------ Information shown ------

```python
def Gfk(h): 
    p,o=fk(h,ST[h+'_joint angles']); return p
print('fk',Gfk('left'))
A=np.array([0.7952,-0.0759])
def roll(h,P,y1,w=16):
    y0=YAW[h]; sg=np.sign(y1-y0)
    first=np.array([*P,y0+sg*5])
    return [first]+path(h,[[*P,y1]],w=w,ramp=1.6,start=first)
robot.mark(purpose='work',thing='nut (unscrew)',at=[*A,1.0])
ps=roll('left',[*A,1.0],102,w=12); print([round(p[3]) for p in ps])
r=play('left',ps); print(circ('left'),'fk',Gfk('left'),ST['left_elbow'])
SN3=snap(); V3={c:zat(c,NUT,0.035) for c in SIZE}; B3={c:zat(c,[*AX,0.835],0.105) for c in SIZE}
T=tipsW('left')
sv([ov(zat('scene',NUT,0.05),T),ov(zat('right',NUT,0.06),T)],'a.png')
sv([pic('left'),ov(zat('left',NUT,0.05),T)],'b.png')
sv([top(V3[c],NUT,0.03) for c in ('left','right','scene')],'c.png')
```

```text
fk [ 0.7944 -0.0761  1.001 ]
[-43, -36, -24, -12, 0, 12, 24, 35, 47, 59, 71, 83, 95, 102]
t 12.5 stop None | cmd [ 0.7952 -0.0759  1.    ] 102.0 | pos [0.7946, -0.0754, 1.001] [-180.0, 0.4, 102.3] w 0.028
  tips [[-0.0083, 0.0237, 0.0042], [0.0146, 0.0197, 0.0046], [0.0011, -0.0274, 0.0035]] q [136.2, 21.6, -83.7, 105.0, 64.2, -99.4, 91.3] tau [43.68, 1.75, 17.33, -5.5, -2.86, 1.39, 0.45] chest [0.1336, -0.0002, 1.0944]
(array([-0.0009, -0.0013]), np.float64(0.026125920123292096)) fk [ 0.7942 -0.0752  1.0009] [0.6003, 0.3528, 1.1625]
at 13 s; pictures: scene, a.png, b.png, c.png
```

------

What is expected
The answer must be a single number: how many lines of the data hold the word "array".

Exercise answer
3